Quedan pocas semanas para el primer aniversario de la matanza en el local gay Pulse de Orlando. El 12 de junio del año pasado Omar Siddique Mateen, estadounidense de origen afgano de 29 años, irrumpió en la discoteca gay Pulse en torno a las 2 de la madrugada armado con un rifle semiautomático Sig-Sauer y una pistola semiautomática Glock de 9 milímetros. Allí se atrincheró tomando a los ocupantes como rehenes. De las más de 300 personas que había en el local, unas 70 lograron escapar por una salida trasera. Antes de que lo abatiesen, Omar Siddique Mateen mató a cincuenta rehenes e hirió a otros 53. Antes había llamado al teléfono de emergencias para manifestar su adhesión al Estado Islámico. Pocas horas después del atentado la propia organización terrorista lo reivindicó a través de su agencia de noticias Amaq.
La elección del lugar y las víctimas de este crimen revela el odio de los yihadistas por los hombres homosexuales. Incluso sin llegar a las acciones de los grupos terroristas, abundan los casos de exclusión, condena y persecución de las personas gays en sociedades islámicas. Naturalmente, hay excepciones como Turquía o ciudades como Beirut, pero, normalmente, la situación suele ser otra.
En general, ser gay en un país islámico supone confiar en la tolerancia de las autoridades -en el mejor de los casos- o vivir una vida de secreto y aun de clandestinidad para propios y ajenos. A menudo, ni siquiera la propia familia sabe de la homosexualidad que el hombre oculta. En las sociedades islámicas, seguir o no en el armario dista de ser una opción. Para los hombres homosexuales en países islámicos, el armario, en realidad, es una celda impuesta por otros. Naturalmente que en las sociedades occidentales hay discriminación y que no todos se sienten libres, pero a nadie se lo cuelga de una grúa como en Irán ni se lo azota hasta la muerte como en Arabia Saudí ni se lo arroja de una azotea como en los territorios que controla el Estado Islámico. Los países del mundo donde la homosexualidad puede castigarse con la pena capital son islámicos. Ahí están Arabia Saudí, Yemen, Irán, Libia, Sudán, Somalia, Nigeria y Uganda. En otros países, las penas de prisión o los castigos físicos son gravísimos.

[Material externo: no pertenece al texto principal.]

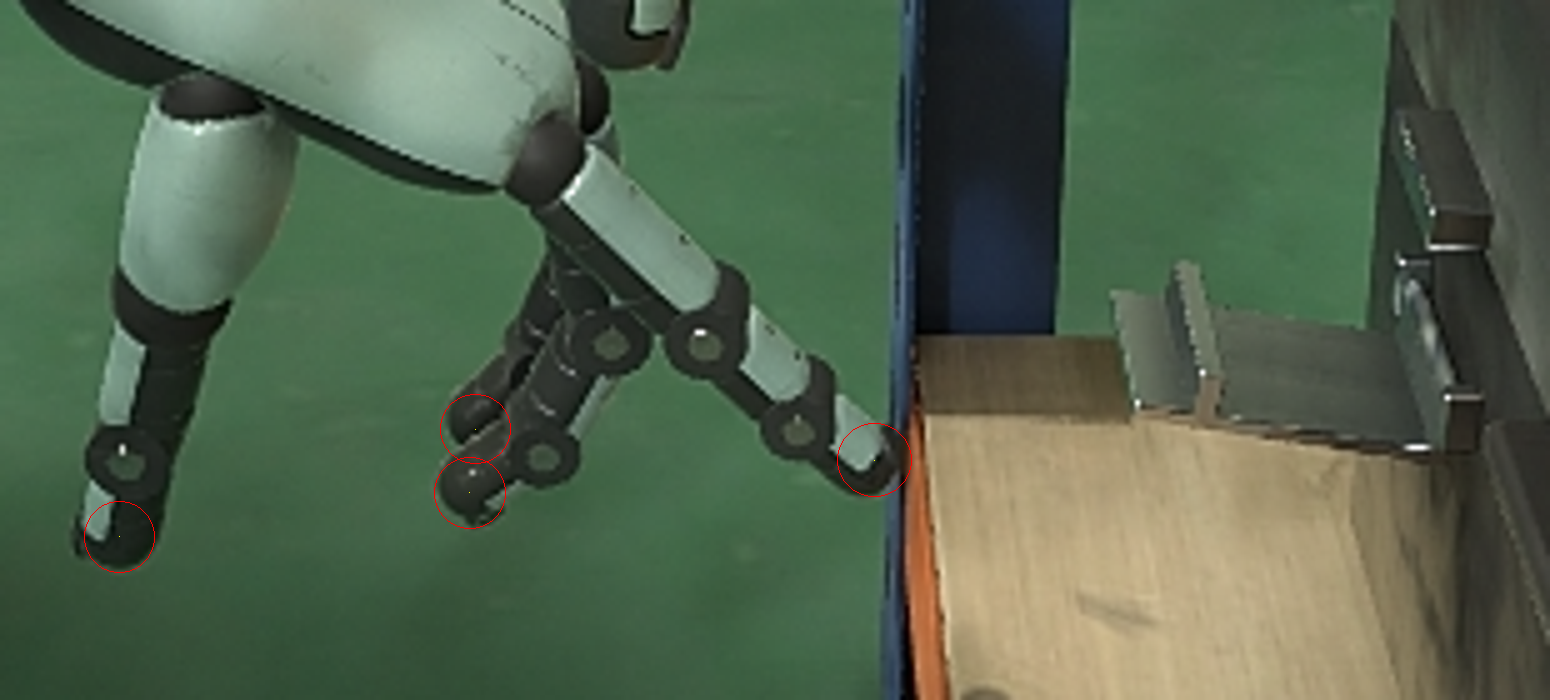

No siempre fue así. Ha habido ejemplos históricos de tolerancia con las relaciones homosexuales en tierras del islam. No es necesario remontarse a la Edad Media. El Tánger internacional de finales de los años 40 o incluso el Irán de Reza Pahlavi permitieron cierta apertura de las costumbres, aunque era algo más propio de los círculos cosmopolitas y occidentalizados que de las masas. Uno puede hacerse una idea de aquel mundo leyendo “La vida perra de Juanita Narboni”, del genial Ángel Vázquez, o las biografías de Paul Bowles y Tennessee Williams. Los luchadores de Kırkpınar, en Turquía, o parte de la literatura islámica -por ejemplo, la poesía de Omar Khayyam- pueden interpretarse en clave homoerótica. Sin duda, la tolerancia es posible en una sociedad islámica, pero no se trata de eso. La igualdad y el cumplimiento del estándar básico de derechos humanos -derecho a la vida, a no ser torturado ni lesionado, a no ser encarcelado sin un procedimiento con garantías- gravitan sobre obligaciones de los Estados y no sobre políticas más o menos permisivas.
Así, la situación de los gays hoy en las sociedades islámicas sirve como referencia a la hora de valorar el cumplimiento de las obligaciones de los Estados en materia de derechos humanos. Al igual que sucede con la situación de la mujer, es insostenible pretender que un Estado cumple con sus obligaciones si mantiene situaciones de exclusión social o aun de persecución como las que se dan en Irán o en Arabia Saudí. De todo el Oriente Próximo, solo en Israel gozan de libertad e igualdad.
Las sociedades islámicas viven dolores de parto en un tiempo de cambios muy profundos. La tensión entre occidentalización e islamismo -con todos sus puntos intermedios, por supuesto- y la posibilidad de reinterpretar los derechos humanos en clave islámica -derechos de la mujer, igualdad, etc.- son el trasfondo de la lucha de los colectivos gays -y, en general, LGTB- en los países islámicos. Las llamadas al odio que los yihadistas y los islamistas lanzan contra ellos y crímenes como el de Orlando, que se conmemorará dentro de pocas semanas, deberían servir para recordar este sufrimiento del que quizás no se habla lo suficiente.